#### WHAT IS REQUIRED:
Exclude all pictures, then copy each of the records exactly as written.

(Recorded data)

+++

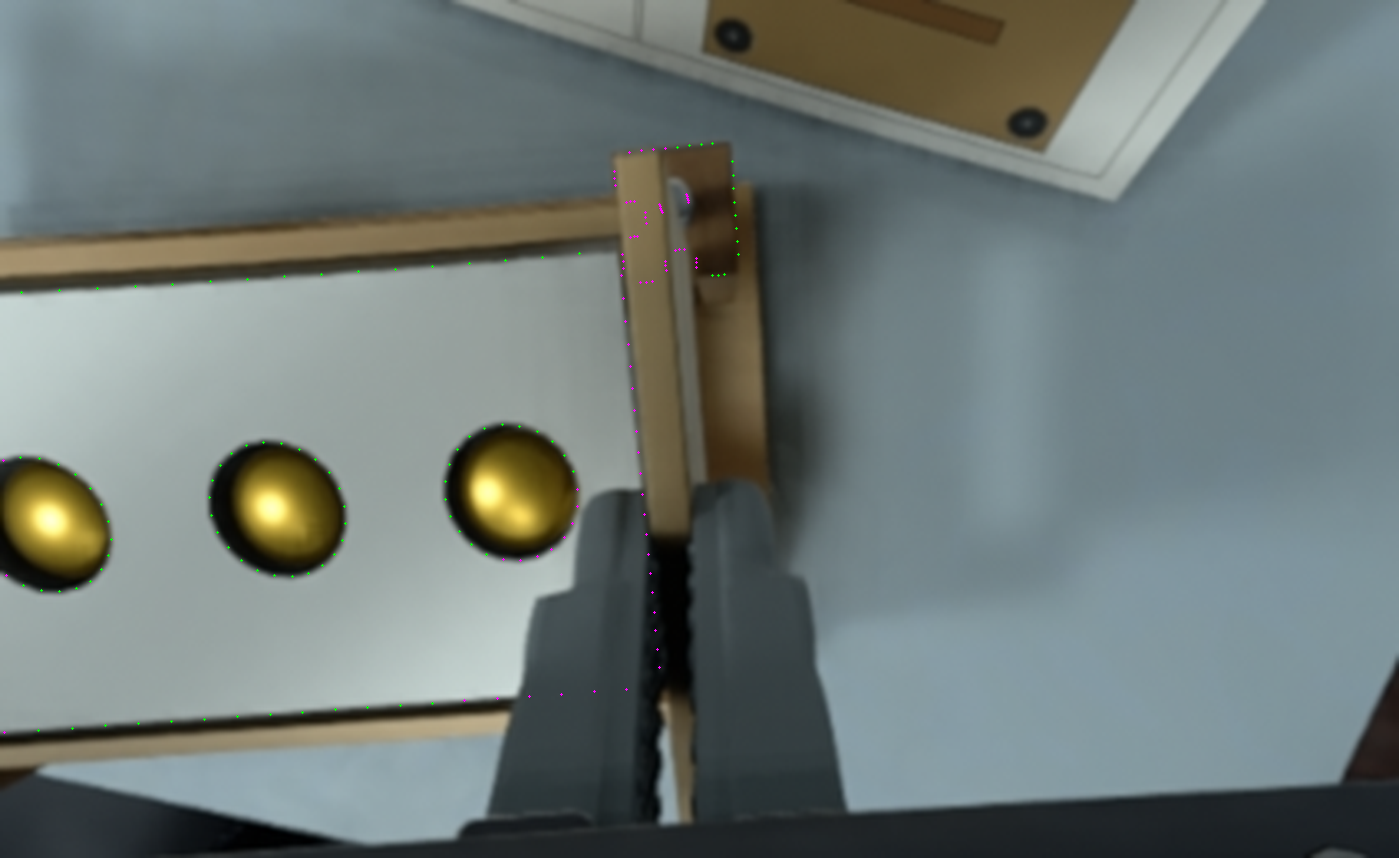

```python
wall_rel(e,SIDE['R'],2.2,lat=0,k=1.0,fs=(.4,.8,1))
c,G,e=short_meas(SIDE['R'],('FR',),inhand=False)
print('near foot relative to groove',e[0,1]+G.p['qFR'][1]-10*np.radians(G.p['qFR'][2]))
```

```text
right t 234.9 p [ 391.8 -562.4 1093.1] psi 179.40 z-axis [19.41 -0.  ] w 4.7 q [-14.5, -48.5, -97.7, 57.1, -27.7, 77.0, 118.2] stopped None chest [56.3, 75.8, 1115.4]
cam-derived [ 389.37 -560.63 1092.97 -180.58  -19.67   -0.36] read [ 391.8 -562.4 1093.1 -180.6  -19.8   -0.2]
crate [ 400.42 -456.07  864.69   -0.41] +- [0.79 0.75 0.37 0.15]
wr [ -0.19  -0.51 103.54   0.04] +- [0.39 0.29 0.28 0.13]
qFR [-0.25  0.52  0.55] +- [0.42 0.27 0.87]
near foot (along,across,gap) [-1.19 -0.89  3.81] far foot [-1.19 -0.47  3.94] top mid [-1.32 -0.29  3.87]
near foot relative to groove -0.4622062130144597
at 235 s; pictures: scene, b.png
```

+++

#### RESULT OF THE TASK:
```python
wall_rel(e,SIDE['R'],2.2,lat=0,k=1.0,fs=(.4,.8,1))
c,G,e=short_meas(SIDE['R'],('FR',),inhand=False)
print('near foot relative to groove',e[0,1]+G.p['qFR'][1]-10*np.radians(G.p['qFR'][2]))
```

```text
right t 234.9 p [ 391.8 -562.4 1093.1] psi 179.40 z-axis [19.41 -0.  ] w 4.7 q [-14.5, -48.5, -97.7, 57.1, -27.7, 77.0, 118.2] stopped None chest [56.3, 75.8, 1115.4]
cam-derived [ 389.37 -560.63 1092.97 -180.58  -19.67   -0.36] read [ 391.8 -562.4 1093.1 -180.6  -19.8   -0.2]
crate [ 400.42 -456.07  864.69   -0.41] +- [0.79 0.75 0.37 0.15]
wr [ -0.19  -0.51 103.54   0.04] +- [0.39 0.29 0.28 0.13]
qFR [-0.25  0.52  0.55] +- [0.42 0.27 0.87]
near foot (along,across,gap) [-1.19 -0.89  3.81] far foot [-1.19 -0.47  3.94] top mid [-1.32 -0.29  3.87]
near foot relative to groove -0.4622062130144597
at 235 s; pictures: scene, b.png
```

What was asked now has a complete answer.